Разумеется. Странно было бы ожидать другого. Что-что, а течения сил — не столько магических, сколь политических, мальчишка всегда улавливал верхним чутьем, как хорошая гончая запах лисицы.
Тем временем Драко вынул из кармана мантии и поставил на стол перед Снейпом небольшой флакон:
— Вот, отец просил передать вам.
— Что это? — Северус был глубоко удивлен. Если была область магии, в которой Люциус не разбирался совершенно, — то это именно зелья.
— Я не знаю, — ответил Драко. — Но думаю, что-то важное. Оно хранилось в личном сейфе отца, запирающее заклинание к которому знает только он. Когда я сегодня собирался к вам, он достал этот флакон и попросил передать. Я думал, вы знаете, что это такое.

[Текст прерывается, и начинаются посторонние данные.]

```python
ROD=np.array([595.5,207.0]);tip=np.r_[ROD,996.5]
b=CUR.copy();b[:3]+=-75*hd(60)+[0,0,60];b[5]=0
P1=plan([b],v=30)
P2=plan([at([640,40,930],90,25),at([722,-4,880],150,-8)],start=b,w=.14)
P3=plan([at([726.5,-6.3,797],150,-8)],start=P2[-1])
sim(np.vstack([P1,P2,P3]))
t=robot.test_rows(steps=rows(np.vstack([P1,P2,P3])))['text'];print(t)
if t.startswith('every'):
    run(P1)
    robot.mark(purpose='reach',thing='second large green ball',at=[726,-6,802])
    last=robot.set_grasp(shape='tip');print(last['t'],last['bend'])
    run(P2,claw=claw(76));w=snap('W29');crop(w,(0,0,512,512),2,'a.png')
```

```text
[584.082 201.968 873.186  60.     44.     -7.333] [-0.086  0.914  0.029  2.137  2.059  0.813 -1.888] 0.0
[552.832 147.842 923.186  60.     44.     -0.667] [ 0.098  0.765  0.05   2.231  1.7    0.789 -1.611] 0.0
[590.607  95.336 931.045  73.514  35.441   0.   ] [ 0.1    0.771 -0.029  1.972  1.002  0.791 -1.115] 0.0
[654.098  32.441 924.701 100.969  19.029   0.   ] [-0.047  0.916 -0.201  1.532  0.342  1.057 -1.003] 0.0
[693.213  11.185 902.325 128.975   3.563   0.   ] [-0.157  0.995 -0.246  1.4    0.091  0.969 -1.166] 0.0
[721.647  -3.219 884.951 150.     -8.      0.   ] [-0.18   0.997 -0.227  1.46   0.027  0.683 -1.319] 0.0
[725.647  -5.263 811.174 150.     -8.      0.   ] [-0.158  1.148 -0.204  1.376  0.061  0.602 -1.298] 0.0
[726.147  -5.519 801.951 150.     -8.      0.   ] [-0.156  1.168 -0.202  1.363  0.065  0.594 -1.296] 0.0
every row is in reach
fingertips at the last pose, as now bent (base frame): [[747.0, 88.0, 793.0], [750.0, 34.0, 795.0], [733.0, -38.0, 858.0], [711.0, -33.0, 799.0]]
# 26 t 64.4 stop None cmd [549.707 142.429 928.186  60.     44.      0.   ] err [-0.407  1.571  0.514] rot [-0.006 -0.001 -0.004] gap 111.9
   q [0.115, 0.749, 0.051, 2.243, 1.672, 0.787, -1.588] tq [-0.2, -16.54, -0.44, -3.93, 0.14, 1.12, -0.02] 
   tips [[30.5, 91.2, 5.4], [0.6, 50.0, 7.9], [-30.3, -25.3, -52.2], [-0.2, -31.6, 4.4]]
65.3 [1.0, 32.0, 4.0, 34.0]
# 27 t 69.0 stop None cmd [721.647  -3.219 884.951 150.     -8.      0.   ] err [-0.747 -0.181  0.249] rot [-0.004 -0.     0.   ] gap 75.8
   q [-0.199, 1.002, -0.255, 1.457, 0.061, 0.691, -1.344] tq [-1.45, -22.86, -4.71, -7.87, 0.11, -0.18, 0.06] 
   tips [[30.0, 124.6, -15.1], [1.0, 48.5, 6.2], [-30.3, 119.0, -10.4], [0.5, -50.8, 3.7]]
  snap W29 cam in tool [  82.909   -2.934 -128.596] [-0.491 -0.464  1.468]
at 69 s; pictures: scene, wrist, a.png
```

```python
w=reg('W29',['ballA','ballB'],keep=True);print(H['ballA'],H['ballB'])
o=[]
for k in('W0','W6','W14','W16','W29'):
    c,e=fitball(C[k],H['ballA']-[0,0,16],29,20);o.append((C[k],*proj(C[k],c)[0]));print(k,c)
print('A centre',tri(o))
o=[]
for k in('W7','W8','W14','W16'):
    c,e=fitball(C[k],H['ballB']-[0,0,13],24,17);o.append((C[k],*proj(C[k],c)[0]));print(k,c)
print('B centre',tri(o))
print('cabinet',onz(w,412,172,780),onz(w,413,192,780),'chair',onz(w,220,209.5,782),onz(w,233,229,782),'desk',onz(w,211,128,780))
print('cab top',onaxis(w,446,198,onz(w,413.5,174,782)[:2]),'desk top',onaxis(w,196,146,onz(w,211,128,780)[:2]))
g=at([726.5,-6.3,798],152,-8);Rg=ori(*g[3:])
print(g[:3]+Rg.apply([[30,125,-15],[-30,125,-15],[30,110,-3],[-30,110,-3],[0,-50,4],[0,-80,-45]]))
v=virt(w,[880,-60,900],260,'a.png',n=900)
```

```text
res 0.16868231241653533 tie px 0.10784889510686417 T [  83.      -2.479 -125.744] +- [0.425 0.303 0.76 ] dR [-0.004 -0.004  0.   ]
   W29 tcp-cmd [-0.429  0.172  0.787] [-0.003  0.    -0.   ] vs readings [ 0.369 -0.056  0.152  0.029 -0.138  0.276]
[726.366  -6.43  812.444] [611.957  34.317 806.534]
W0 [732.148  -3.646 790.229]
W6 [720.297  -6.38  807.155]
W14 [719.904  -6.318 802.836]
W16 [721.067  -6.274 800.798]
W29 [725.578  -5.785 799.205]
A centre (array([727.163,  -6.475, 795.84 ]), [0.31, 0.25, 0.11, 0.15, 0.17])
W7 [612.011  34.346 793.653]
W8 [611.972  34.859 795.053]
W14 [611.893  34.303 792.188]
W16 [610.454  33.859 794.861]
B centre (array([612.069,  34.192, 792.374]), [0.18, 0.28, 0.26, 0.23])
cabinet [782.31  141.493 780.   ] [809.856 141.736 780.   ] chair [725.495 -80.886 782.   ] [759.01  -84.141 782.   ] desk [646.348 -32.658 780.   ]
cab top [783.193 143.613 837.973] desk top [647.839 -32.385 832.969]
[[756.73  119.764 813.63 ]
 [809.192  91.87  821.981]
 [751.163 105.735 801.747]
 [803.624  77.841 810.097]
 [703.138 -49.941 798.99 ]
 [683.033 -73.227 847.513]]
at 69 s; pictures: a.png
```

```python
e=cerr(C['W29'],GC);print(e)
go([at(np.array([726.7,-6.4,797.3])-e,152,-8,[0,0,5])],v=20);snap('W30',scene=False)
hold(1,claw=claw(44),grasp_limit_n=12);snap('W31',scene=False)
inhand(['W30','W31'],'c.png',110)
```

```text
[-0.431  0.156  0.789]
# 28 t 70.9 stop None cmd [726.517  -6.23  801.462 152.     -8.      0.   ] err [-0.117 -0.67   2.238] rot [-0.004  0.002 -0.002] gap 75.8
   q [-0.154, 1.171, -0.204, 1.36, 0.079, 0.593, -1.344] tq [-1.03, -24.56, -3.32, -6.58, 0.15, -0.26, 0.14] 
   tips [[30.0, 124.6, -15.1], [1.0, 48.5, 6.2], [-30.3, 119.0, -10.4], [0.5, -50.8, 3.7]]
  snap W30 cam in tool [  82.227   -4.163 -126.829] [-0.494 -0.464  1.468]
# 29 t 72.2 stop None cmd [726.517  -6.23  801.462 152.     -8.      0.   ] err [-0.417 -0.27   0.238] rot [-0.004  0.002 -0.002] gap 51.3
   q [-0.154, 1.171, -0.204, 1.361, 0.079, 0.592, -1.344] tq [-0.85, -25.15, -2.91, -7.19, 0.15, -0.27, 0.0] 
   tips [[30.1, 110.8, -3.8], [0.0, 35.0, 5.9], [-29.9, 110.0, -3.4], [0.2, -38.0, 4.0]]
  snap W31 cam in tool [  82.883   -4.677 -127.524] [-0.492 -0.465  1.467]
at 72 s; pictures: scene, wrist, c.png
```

Северус кивнул. Можно будет разобраться с этим позже. В конце концов, он просто обязан спросить — это будет просто невежливо, если он не спросит… И нет здесь никакого неуместного любопытства…
— Как он?
— Постарел, — тихо ответил Малфой, — измучен. Очень худой, седых волос много… Но в остальном, — глаза Драко сверкнули, — прежний.
Северус почувствовал, как медленно распускается тугой узел в желудке. И когда он успел образоваться?
— Рад это слышать. Передай ему мой поклон.
Драко понял намек:
— Непременно, профессор, — он остановился на пороге, светская маска сползла на мгновение с лица. — Спасибо вам… за все.
Северус кивнул в ответ, не доверяя твердости голоса.
* * *
Драко ушел, Снейп поднялся из-за стола, внимательно рассматривая флакон. Что Люциус прислал ему? Настолько важное, что он хранил это в сейфе, доступа к которому не было даже у членов семьи?
Он осторожно откупорил бутылочку, поводил двумя пальцами над горлышком, определяя запах. Всеэссенция. Причем уже активированная. Зачем? Что Люциус хотел этим сказать? Поколебавшись, Северус все-таки воспользовался единственным известным ему способом это узнать — принял тщательно отмеренные три капли зелья. Этого должно хватить на пятиминутное превращение.
Чувствуя, как его охватывает вызванное всеэссенцией изменение, он торопливо прошел в ванную, чтобы взглянуть в единственное в его комнатах зеркало. Из небольшого не говорящего куска амальгированного стекла над раковиной, которым он пользовался при бритье, на него смотрело лицо Жанно.